Europe: A Brief History of Its Idea from Ancient Greece to Montesquieu

Avigliano

My name is Giuseppe, I am 26 years old. I work in a library. I have a degree in Classical Literature and now I am studying Philosophy. I live in Eboli, a small town in southern Italy.

The first clear description of modern Europe – of its culture and many other aspects – originates from a strange Persian character, Usbek. He had fled his country from cruel enemies who held a grudge against him. Once in Europe he started writing letters to his friends, in which he describes places and people he met during his travels. These letters contain the first portrait of modern Europe*. But before that the idea of Europe has already gone through many changes.

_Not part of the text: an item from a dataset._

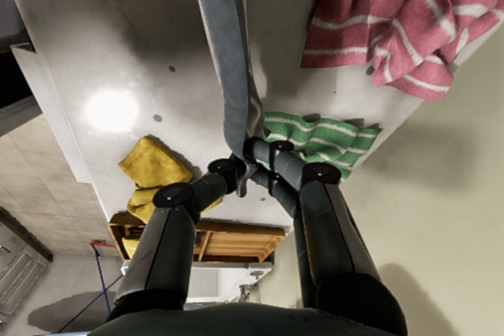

Europe vs. Asia in ancient Greek thought
The definition of Europe to be found in Ancient Greece is based on a strong contrast between what Europe is and what not. Most important in this was the contrast with the Asian continent – and it couldn’t have been otherwise because of the territorial contiguity. The first essential difference was made by Greek thought. It was here and then that “European rhetoric” was born.
According to the Ancient Greeks, Europe represents the spirit of freedom compared to Asian despotism. The thesis: Europe = freedom vs. Asia = tyranny has been re-elaborated by writers and philosophers ever since until the present day.

Middle Ages
During the Middle Ages the contraposition Europe/Asia was replaced – or at least accompanied – by the new terminology Christian/Pagan. The term Christianitas became part of the general vocabulary while the adjective European was reduced to a geographical significance (and no longer carried an ideological meaning).

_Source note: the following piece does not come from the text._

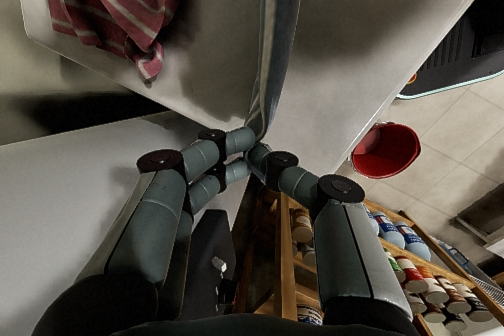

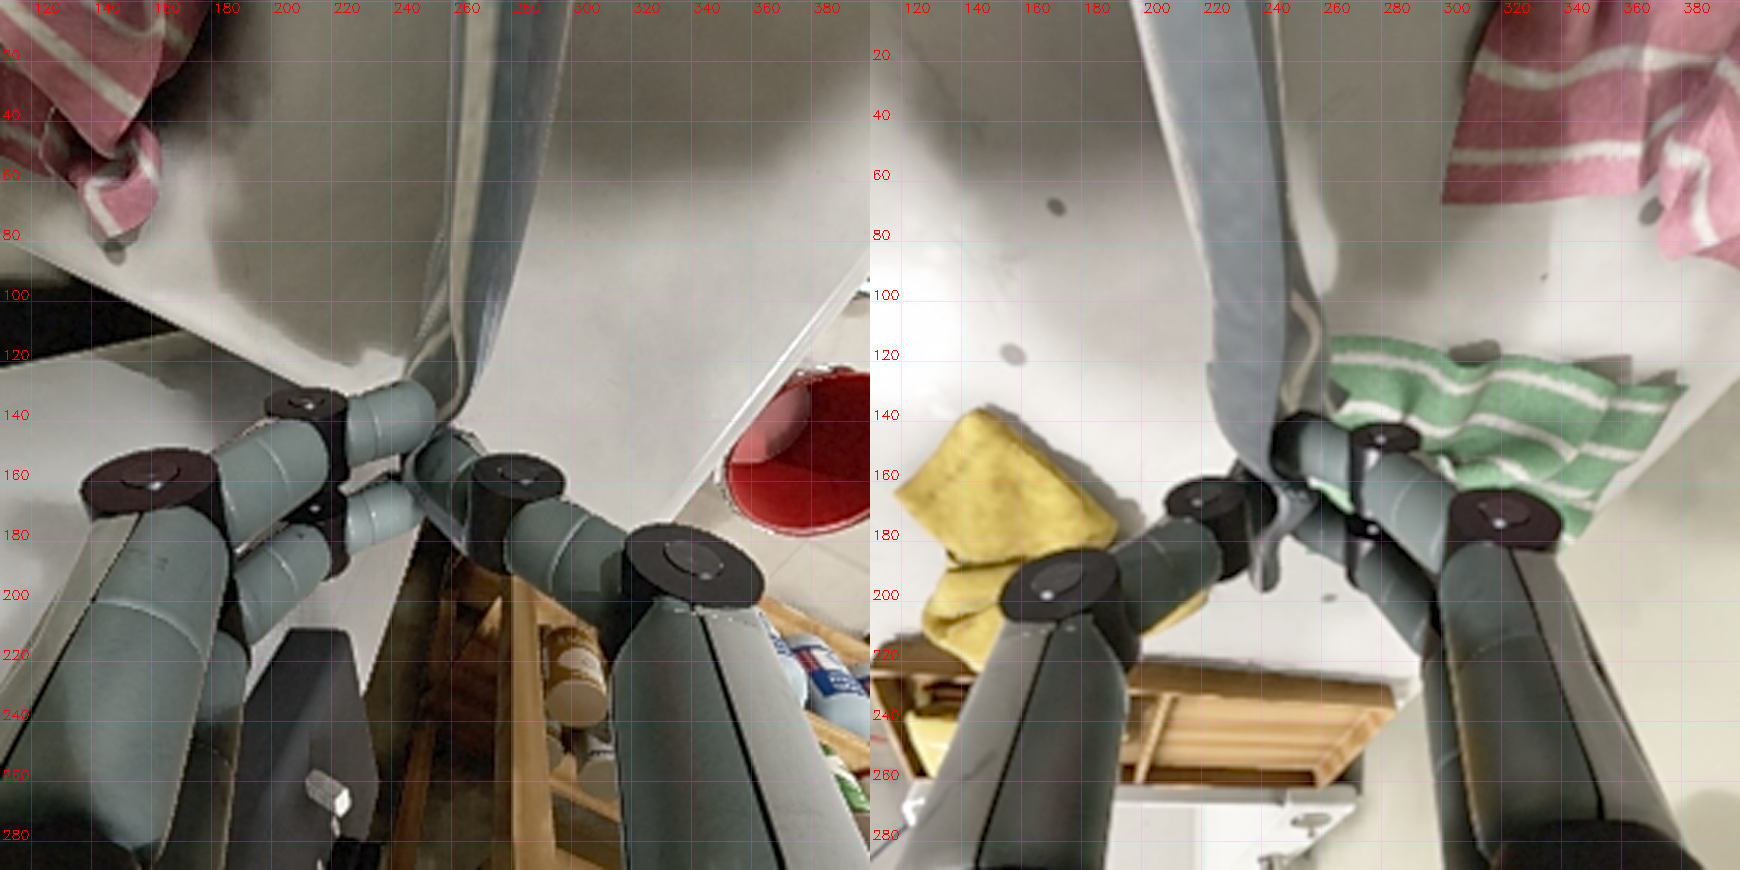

After the 10th century: a new axis and the duplicity of the Greek spirit
The appearance of new populations (Franks and Germans) causes the shift of the European axis to the west. The Great Eastern Schism on a religious level; crusades and the projects of Western conquests one the political level, reinforce the west-east opposition. Now the term Frankish/Latin is opposed to Greek/Byzantine. This forces Greece out of the European sphere and makes it part of the Asian one. The Greek spirit is described as perfidious and treacherous by European chroniclers of the time. It is not a coincidence that Dante Alighieri places Ulysses and Diomede in Hell.

The discovery of America
The awareness of new worlds induces Europeans to define their continent more clearly in contrast to the others.

Machiavelli
The overcoming of the term Christianitas and the political legitimation of the adjective “European” has to be attributed to Niccolò Machiavelli. The diplomatic efforts aimed at managing relations among European nations during the 15th and 16th century create the first European bureaucracy.

Persian Letters
And finally it’s time for Usbek and his friend Rica. In Usbek’s letters, the outlines of Europe are clear for the first time. Some letters, in particular, seem to grasp in advance the Europe of our time.
As in the following lines, taken from a letter to Rica:
“[…]You will scarcely believe that during the month I have been here I have not yet seen any one walking. There is no people in the world who hold more by their vehicles than the French: they run; they fly: the slow carriages of Asia, the measured step of our camels, would put them into a state of coma[…]”
Does this not sound like Paris, today, in the age of full-blown capitalism?